Continuei bem, não havia trânsito, não havia polícia, não há certeza no que escrevo. A verdade é que me lembro de pouquíssimas cenas. Por sorte, e tempere com muita sorte, não aconteceu nada de trágico. Apesar da minha inexperiência, se consegui dirigir bem enquanto estava bêbado, imagine só quando sóbrio. Cheguei na casa do Ernesto, deixei o carro estacionado meio sobre a calçada, meio sobre a rua. Entreguei-o nos braços do avô. O mesmo insistiu que eu ficasse, já era tarde para voltar sozinho para casa, alegava o velho. Lembrando que, naquele tempo, dez horas da noite todos tinham que virar abóbora.

Não pensei duas vezes, fiquei na casa dos avós do Ernesto naquela noite. O carro, vô Chico guardou na garagem. Amanheci sem ressaca, mas com a certeza de que tive bastante emoção. Fui para casa já ciente dos puxões de orelha, ciente também de que o pior não aconteceu.

Ernesto, até hoje, não vê graça nessa história.

Escrito por Bartolo

Férias, todos merecem

Férias é uma gratificação tão grande que todos deveriam sentir mesmo que uma única vez na vida. É tempo que você pensa em fazer tudo que foi adiando, mas que, como sempre, acaba não seguindo os planos. Nem por isso sente-se com a consciência pesada; no fundo, férias é tempo de descanso. Estou aproveitando do meu jeito!

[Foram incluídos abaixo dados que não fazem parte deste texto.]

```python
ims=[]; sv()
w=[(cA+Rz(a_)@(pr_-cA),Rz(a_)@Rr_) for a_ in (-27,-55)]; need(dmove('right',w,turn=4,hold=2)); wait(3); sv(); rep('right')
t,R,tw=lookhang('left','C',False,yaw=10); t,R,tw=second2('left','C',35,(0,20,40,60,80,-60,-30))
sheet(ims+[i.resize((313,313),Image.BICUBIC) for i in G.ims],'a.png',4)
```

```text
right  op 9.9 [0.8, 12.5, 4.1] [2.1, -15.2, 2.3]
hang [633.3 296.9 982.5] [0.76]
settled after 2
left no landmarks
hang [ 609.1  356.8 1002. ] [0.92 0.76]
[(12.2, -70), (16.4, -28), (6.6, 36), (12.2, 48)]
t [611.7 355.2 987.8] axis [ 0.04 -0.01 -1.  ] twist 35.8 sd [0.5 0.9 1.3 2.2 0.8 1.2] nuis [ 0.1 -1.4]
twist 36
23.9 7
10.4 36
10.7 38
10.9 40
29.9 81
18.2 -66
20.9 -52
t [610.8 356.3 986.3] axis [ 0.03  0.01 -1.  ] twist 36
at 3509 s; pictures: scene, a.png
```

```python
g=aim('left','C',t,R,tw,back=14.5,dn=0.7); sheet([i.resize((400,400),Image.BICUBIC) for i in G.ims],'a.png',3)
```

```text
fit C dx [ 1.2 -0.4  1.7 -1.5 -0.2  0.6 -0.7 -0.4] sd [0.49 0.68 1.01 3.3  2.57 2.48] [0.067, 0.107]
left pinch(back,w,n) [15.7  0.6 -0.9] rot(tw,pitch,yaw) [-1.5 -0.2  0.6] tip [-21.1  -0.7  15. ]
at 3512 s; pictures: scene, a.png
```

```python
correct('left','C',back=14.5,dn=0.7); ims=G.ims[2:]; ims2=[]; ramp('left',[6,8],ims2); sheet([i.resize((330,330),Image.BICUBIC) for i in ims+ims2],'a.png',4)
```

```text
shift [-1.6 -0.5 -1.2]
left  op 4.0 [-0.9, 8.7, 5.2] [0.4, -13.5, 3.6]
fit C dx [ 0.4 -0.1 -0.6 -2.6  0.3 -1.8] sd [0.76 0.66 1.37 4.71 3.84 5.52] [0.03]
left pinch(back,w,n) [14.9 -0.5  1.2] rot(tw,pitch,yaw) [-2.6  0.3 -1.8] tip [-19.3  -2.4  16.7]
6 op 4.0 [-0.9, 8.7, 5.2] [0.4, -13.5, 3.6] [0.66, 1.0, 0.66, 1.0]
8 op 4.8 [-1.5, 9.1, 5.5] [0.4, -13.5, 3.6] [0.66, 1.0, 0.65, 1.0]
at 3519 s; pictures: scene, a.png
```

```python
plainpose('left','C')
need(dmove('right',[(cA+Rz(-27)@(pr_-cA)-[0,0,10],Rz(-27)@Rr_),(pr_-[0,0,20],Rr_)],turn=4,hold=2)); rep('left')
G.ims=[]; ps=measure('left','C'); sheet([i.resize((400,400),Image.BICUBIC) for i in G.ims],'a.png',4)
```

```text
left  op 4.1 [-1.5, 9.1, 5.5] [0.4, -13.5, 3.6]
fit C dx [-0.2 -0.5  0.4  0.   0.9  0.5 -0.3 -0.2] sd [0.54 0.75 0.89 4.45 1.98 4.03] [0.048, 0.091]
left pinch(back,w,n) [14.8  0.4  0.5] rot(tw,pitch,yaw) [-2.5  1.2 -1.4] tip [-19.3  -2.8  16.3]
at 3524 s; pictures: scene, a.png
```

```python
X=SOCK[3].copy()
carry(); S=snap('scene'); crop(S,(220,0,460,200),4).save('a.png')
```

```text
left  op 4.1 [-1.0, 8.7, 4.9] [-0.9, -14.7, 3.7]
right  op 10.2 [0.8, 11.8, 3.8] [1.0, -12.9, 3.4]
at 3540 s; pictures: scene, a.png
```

Para quem não sabe, sou professor. Tenho como única certeza na minha profissão as férias no final do ano que segue até o começo do próximo. É época que os alunos entram de férias escolares, os professores, pode não parecer, são os que mais comemoram. No meu caso, tenho que me reapresentar apenas no primeiro dia de fevereiro.

Bom, sinceramente não sai de casa durante esse período de férias. Vivendo de congelados e internet, recompondo as energias para enfrentar mais um ano letivo. Minhas filhas estão vindo quase que diariamente me visitar. Maravilhoso!

Texto curto dessa vez, mas aparecerei com outros bons.

Aguardem!

Escrito por Bartolo

Vânia Botelho e o cigarro

Quando descobrimos talvez já fosse tarde demais. O diagnóstico partiu devido a dores intensas na cabeça e na garganta lá pelo ano de 2000. Não foi preciso nenhuma bateria grande de exames. Caso avançado de câncer, câncer na garganta. Claro que a doença não apareceu assim do nada como se fosse uma chuva de verão em São Paulo. Vânia fumava não só um, mas sim, dois maços de cigarros por dia. Às vezes superava a média e chegava aos três.

Não lembro-me de uma cena sequer de Vânia sem cigarro. Era a todo instante, do café-da-manhã até a janta. As roupas, os cômodos da casa, o cheiro empesteava, onde ela estivesse haveria fumaça. Diz que começou como brincadeira de escola, quem fumava era destaque da turma. Destaque mesmo é seu tumulo, grande e ornamental, no cemitério. Desculpe o estrondo, mas esse é o destino de um fumante, de um bom fumante.

A quem pouco sabe, Vânia Botelho é mãe de minhas filhas, esposa companheira de todo o sempre. Faleceu em 2003 devido ao fumo. Foram três meses de internação pré-falecimento. Foram três anos de sofrimento ao total. O cigarro matou-a.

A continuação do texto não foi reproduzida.